Pitcher, Hit By Line Drive, Assumed Risk of Injury

Bukowski v. Clarkson Univ., No. 510051 (3d Dept. July 14, 2011):  Plaintiff, a college baseball pitcher, sued his school (Clarkson University) to recover damages for injuries sustained after he was hit in the face by a line drive during batting practice.  After a jury trial, the trial court dismissed his complaint on the ground that plaintiff “assumed the obvious risk of being hit by a line drive”.  The Appellate Division affirmed.

On appeal, plaintiff argued that factual issues existed as to whether the risk of being hit by a ball was “unreasonably enhanced” by the backdrop and lighting of the indoor facility and the failure to use a protective screen.  The court disagreed, citing undisputed evidence of plaintiff’s experience and his awareness of the risk of being hit.

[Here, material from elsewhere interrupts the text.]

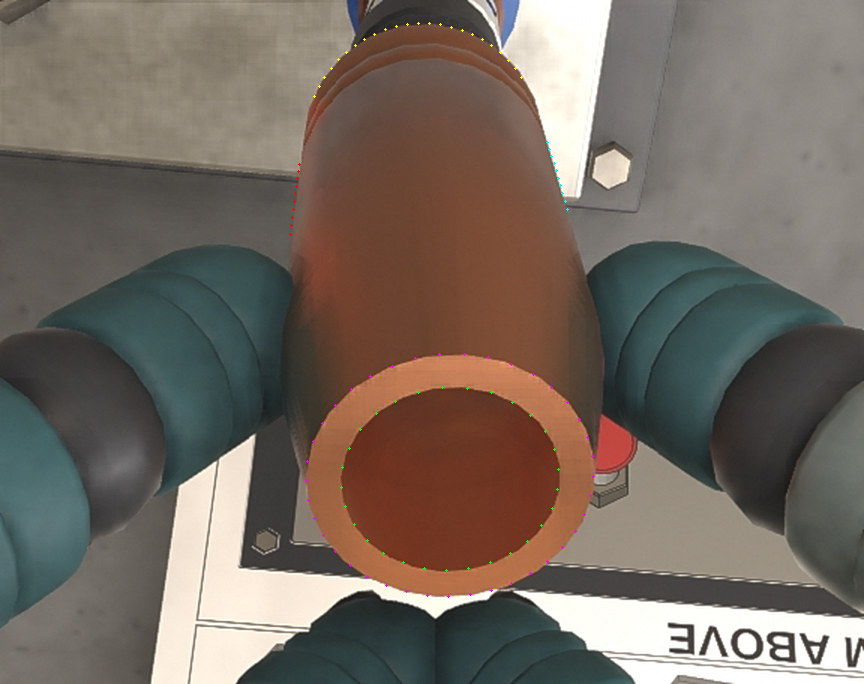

The court summarized the application of the assumption of risk doctrine in the context of voluntary sports activities:

Organizers of sporting activities owe a duty to exercise reasonable care to protect participants from injuries arising out of unassumed, concealed, or unreasonably increased risks. … Voluntary participants in sporting activities are deemed to have assumed commonly appreciated risks inherent in the activity such that any legally enforceable duty to reduce the risks of the activity is limited to mak[ing] the conditions as safe as they appear to be. … This primary assumption of the risk doctrine extends to risks engendered by less than optimal conditions, provided that those conditions are open and obvious and that the consequently arising risks are readily appreciable.

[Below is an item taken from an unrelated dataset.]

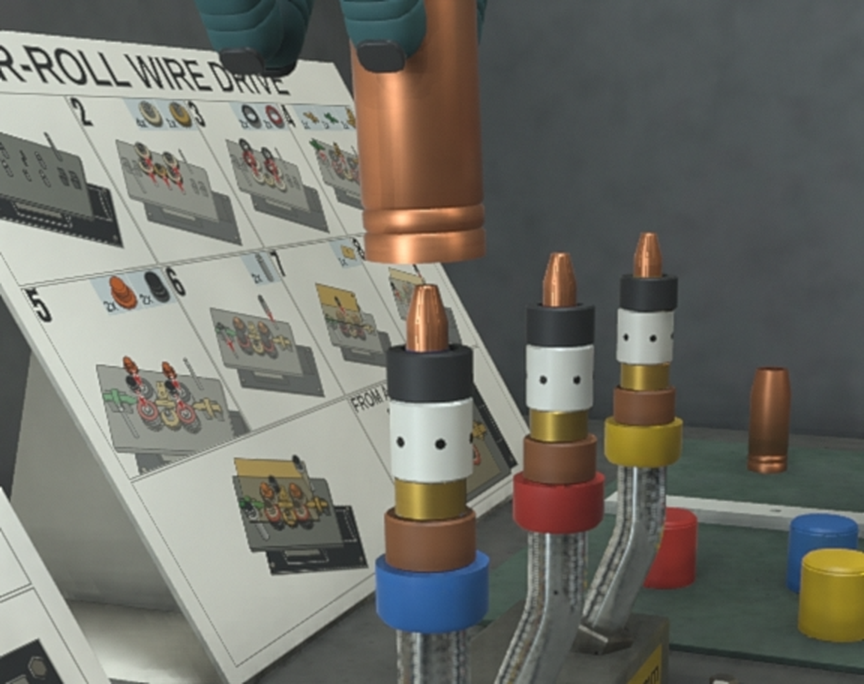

Applying this rule, the court held:  “Here, as plaintiff fully appreciated the risk of being hit by a line drive and he was able to readily observe the open and obvious conditions of the facility in which he was pitching, defendants fulfilled their duty by making the conditions as safe as they appeared to be. … Whether plaintiff was pitching in an indoor or an outdoor facility, the risk of being hit by a ball is inherent in the sport of baseball and the conditions in which he was pitching were readily observable.”  The court discounted plaintiff’s expert evidence – “that an L-screen or a darker backdrop could have lessened the risk, making the indoor conditions safer” – as “irrelevant given the fully comprehended and perfectly obvious nature of the inherent risk”.

Moreover, cases cited by plaintiff addressing when the risk of an activity is “unduly enhanced” were inapposite, given the lack of any “evidence that any such rule or standard required the use of a protective screen or a different backdrop here”.

The court rejected plaintiff’s “negligent supervision” claim, reasoning that plaintiff was “plainly aware of the conditions and consented to the risk that they presented” and that the “alleged lack of supervision did not increase the risks over and above the usual dangers inherent in the sport itself”.

Finally, it rejected plaintiff’s reliance on an “inherent compulsion” theory, under which “assumption of the risk is not a shield from liability when the element of voluntariness is overcome by the compulsion of a superior.”  Although plaintiff testified that he did not ask to use a protective screen because he had been told that the school no longer used them during “live” practice, there was no indication that his participation was compelled or involuntary.